Monday, November 9, 2009

The Unintended Consequence of Crowdsourcing


Crowdsourcing began as a way to solve huge challenges, such as mapping the human genome. The theory behind Crowdsourcing is that of course a giant pool of talented individuals, when properly motivated and measured, can far out produce any company's internal team. The internal team simply doesn't have the bandwidth and suffers from too many Single Points of Failure whereas a precisely managed crowd always has someone of talent to do the required work. The net results of companies leveraging large communities (that get it right) are lowered costs, higher quality, and shorter time to market for their product or service.

A shining example of exactly that is
TopCoder. With a robust community of over 200,000 software developers and graphics gurus, TopCoder hosts global software competitions for their many enterprise clients and delivers back amazing product, cheaper, and in a shorter time frame. That's what Crowdsourcing was built for right?

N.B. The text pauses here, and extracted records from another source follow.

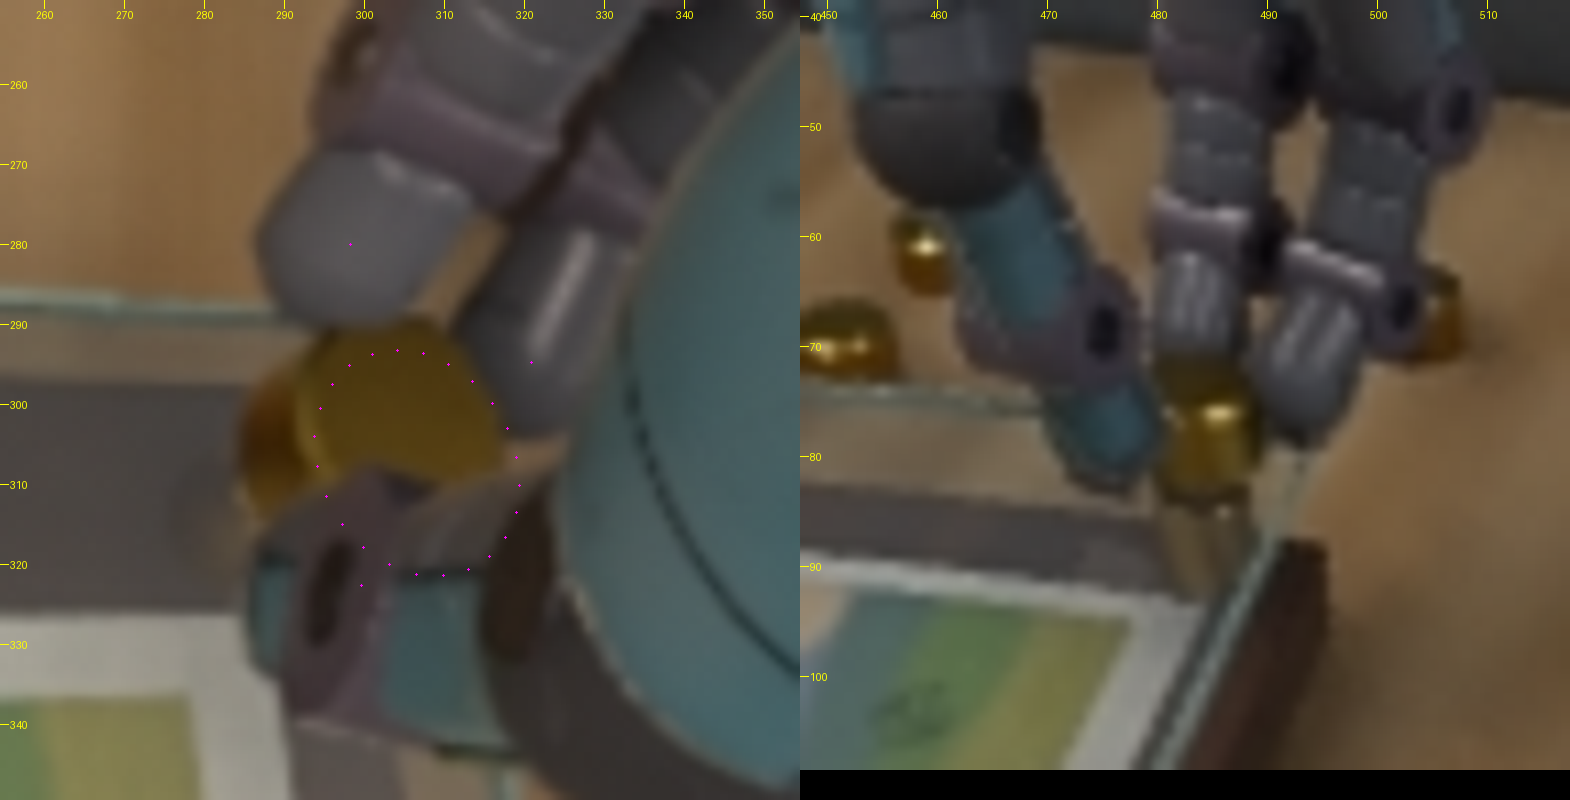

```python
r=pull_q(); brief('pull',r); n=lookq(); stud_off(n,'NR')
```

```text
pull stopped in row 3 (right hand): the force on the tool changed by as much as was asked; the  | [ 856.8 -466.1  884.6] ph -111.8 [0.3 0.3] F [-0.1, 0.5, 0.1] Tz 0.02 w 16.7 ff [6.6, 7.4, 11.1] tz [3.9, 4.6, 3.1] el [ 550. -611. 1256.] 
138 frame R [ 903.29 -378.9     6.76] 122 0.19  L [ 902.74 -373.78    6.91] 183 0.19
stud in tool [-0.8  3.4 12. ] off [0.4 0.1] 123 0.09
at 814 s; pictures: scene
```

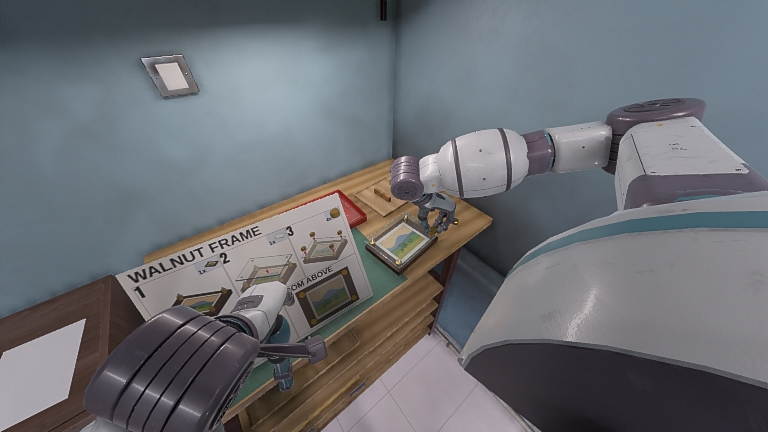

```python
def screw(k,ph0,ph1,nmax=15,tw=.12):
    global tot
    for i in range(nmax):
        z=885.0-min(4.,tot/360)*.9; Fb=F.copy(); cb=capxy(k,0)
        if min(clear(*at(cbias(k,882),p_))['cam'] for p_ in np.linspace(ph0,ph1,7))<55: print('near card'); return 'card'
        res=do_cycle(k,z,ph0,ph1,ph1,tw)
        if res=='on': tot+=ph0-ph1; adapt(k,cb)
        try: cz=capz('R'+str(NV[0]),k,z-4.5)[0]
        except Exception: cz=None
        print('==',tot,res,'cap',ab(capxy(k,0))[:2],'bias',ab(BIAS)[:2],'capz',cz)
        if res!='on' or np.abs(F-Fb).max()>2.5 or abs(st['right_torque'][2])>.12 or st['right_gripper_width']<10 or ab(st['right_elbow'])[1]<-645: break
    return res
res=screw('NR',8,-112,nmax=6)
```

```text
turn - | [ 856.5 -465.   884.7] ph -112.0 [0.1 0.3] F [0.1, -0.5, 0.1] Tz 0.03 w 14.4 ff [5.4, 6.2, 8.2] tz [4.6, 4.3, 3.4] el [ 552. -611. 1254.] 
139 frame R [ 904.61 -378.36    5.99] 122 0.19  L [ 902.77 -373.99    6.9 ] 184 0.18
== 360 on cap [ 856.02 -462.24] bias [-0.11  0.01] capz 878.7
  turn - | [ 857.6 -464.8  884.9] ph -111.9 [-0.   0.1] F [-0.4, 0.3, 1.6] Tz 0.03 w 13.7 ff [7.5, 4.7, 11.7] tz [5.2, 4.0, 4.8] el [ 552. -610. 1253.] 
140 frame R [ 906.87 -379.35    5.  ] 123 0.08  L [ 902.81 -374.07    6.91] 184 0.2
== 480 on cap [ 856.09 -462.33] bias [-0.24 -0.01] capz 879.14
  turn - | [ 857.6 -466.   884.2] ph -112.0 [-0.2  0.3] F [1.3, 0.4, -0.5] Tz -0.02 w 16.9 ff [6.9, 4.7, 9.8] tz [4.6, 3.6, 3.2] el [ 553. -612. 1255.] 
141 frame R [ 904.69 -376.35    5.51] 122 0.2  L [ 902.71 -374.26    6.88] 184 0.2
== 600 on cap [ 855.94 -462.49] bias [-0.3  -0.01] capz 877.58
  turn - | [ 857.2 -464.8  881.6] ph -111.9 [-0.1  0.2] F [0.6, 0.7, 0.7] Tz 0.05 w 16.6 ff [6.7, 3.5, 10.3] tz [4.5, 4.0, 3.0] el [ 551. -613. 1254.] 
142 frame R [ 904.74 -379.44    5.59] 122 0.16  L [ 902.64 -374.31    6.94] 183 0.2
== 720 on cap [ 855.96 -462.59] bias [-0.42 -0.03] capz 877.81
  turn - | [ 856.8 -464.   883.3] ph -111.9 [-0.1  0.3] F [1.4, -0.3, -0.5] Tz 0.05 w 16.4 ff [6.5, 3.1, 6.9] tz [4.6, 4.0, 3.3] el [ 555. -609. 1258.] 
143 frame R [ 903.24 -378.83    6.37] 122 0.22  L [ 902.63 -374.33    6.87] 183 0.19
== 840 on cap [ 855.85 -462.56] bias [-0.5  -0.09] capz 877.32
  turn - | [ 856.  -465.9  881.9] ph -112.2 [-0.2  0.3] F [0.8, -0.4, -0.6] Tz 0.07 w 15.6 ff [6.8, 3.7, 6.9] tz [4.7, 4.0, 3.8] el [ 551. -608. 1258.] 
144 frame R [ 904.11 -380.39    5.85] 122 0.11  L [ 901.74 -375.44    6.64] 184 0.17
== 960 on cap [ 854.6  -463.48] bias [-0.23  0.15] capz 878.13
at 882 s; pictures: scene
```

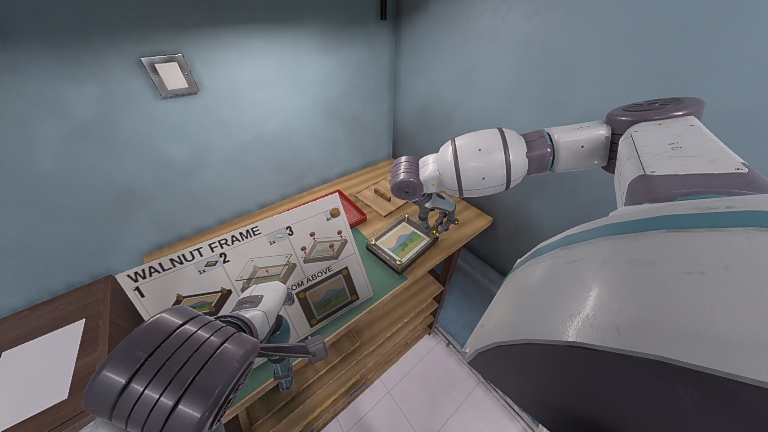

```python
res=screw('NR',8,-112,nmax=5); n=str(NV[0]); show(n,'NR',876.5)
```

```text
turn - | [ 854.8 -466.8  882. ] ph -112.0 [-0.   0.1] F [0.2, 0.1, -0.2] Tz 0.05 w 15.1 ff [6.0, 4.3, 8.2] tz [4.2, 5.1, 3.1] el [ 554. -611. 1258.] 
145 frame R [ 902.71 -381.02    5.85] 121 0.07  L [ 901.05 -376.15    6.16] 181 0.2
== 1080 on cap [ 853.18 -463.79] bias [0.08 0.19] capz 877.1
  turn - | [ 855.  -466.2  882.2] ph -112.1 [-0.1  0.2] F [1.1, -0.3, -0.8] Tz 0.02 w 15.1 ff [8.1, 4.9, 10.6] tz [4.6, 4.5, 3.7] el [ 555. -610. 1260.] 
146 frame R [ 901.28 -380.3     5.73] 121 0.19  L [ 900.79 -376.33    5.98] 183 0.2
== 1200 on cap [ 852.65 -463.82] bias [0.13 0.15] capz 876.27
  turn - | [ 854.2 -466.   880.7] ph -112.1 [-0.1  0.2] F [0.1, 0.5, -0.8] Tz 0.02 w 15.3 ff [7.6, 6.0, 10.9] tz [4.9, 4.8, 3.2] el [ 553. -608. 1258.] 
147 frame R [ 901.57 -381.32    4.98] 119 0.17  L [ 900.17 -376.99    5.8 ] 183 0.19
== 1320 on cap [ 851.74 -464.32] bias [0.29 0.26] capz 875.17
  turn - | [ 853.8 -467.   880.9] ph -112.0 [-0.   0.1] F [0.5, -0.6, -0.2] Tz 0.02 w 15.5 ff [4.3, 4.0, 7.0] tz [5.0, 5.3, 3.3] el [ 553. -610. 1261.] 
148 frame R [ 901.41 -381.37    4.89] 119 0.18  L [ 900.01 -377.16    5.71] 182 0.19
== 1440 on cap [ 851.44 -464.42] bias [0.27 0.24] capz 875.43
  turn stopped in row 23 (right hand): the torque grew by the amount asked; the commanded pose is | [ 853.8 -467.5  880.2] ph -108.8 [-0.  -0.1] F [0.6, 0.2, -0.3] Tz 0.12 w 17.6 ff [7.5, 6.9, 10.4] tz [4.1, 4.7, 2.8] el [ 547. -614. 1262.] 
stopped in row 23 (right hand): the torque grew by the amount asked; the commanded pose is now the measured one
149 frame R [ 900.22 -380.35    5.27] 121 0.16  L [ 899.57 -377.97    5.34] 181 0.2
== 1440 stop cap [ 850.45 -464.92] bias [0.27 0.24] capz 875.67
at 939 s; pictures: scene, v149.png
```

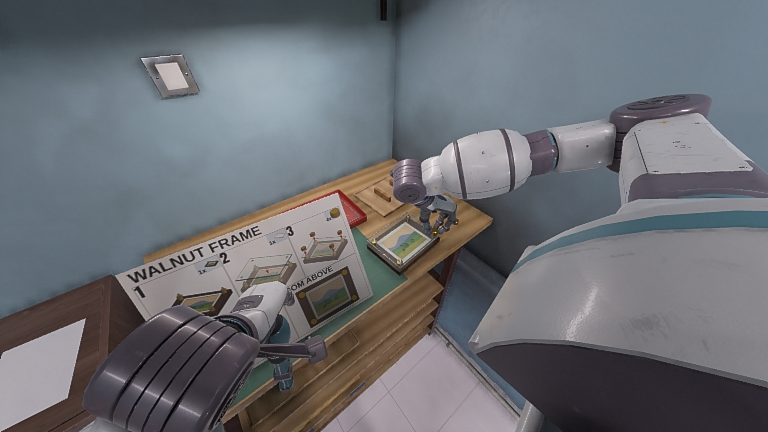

Well, things have changed. Now, Crowdsourcing is having a second coming, a 2.0 of itself if you will, and this time it is ALL about viral and social proliferation. Today's example highlights a few Brits with a mission and a community behind them. Watch the incredible YouTube story and video here: ChartJackers - I've Got Nothing

The point of all this is that Crowdsourcing is evolving before our very eyes, and the new vertical, the new opportunity for all to explore is the fine balance between the output of the crowd, the quality of the production from the crowd that is, AND the social media proliferation a Crowdsourced project can innately provide. Companies/Brands that can strike this balance and produce gems via the crowd (whatever they are producing) WHILE getting the average community member to turn into a full on advocate of the project will have gigantic success.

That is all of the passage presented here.